I would do this in the following steps:

1. First, find the eigenfunctions of the indicated operator.

2. Plug those eigenfunctions into the definitions of $y$ and $\phi$.

3. Plug those definitions into the DE and see what you can find out.
 
  • #3
Re: inhomogeneous DE via expansion

Ackbach said:
I would do this in the following steps:

1. First, find the eigenfunctions of the indicated operator.

2. Plug those eigenfunctions into the definitions of $y$ and $\phi$.

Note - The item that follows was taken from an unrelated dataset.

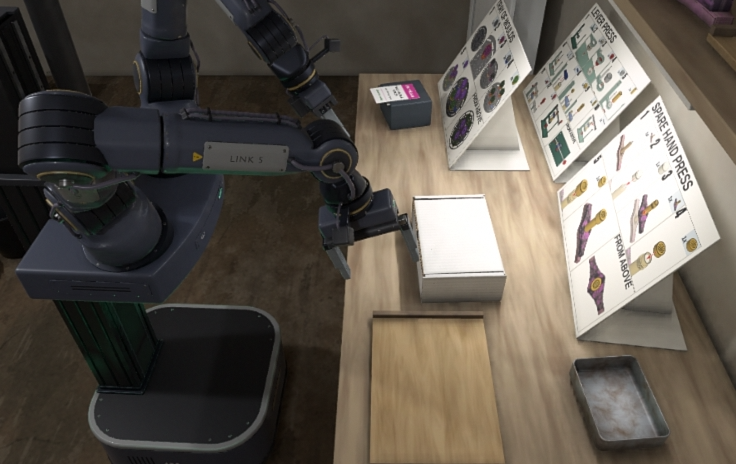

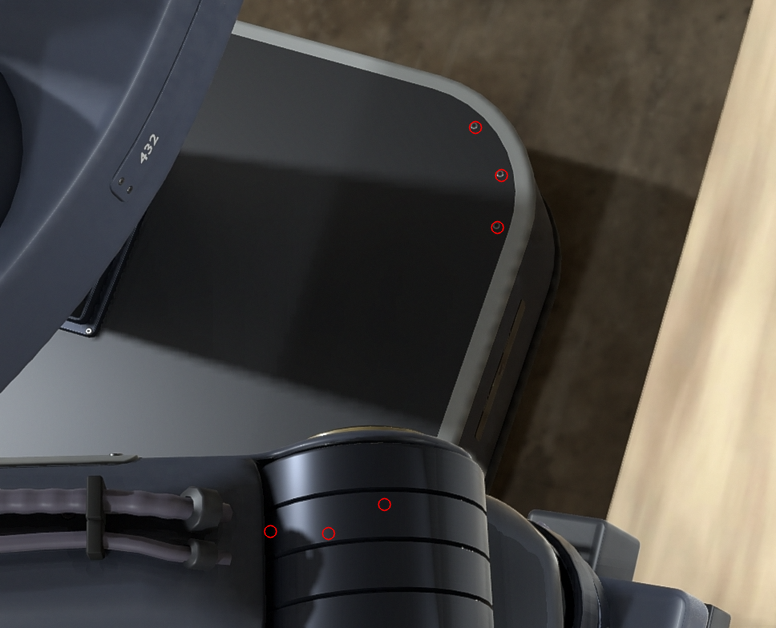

3. Plug those definitions into the DE and see what you can find out.
Let \(G(x, x') = \delta(x - x')\) is a solution with B.C. \(G(0, x') = G(\ell, x') = 0\).
\[
u(x) = u_n(x) + \int_0^{\ell}G(x,x')\phi(x')dx'
\]
where \(Lu_n(x) = \frac{d^2}{dx^2}u_n + k^2u_n = 0\).
Now for the steady state, we have
\[
\left(\frac{d^2}{dx^2} + k^2\right)u_n = 0
\]
So \(u_n(x) \sim \left\{\cos(kx), \sin(kx)\right\}\).
From the B.C., \(u_n(x)\sim B_n\sin\left(\frac{\pi n}{\ell}x\right)\).
\begin{align}
G(x, x') &= \sum_{n = 1}^{\infty}B_n\sin\left(\frac{\pi n}{\ell}x\right)\\
y(x) &= \sum_{n = 1}^{\infty} a_n\sin\left(\frac{\pi n}{\ell}x\right)\\
\phi(x) &= \sum_{n = 1}^{\infty} b_n\sin\left(\frac{\pi n}{\ell}x\right)
\end{align}
Should they all be the same? I know how to find the coefficients for \(G(x, x')\) but what about for \(y(x)\) and \(\phi(x)\)?
 
  • #4
Re: inhomogeneous DE via expansion

So now, plugging your stuff into the DE, we have
$$-\sum_{n = 1}^{\infty} a_n \left( \frac{\pi n}{\ell}\right)^{2}\sin\left(\frac{\pi n}{\ell}x\right)+k^{2}\sum_{n = 1}^{\infty} a_n \sin\left(\frac{\pi n}{\ell}x\right)=\sum_{n = 1}^{\infty} b_n\sin\left(\frac{\pi n}{\ell}x\right).$$
Presumably the $b_{n}$'s are known, and the $a_{n}$'s are not. Can you think of a way to determine the $a_{n}$'s?
 
  • #5
Re: inhomogeneous DE via expansion

Ackbach said:
So now, plugging your stuff into the DE, we have
$$-\sum_{n = 1}^{\infty} a_n \left( \frac{\pi n}{\ell}\right)^{2}\sin\left(\frac{\pi n}{\ell}x\right)+k^{2}\sum_{n = 1}^{\infty} a_n \sin\left(\frac{\pi n}{\ell}x\right)=\sum_{n = 1}^{\infty} b_n\sin\left(\frac{\pi n}{\ell}x\right).$$
Presumably the $b_{n}$'s are known, and the $a_{n}$'s are not. Can you think of a way to determine the $a_{n}$'s?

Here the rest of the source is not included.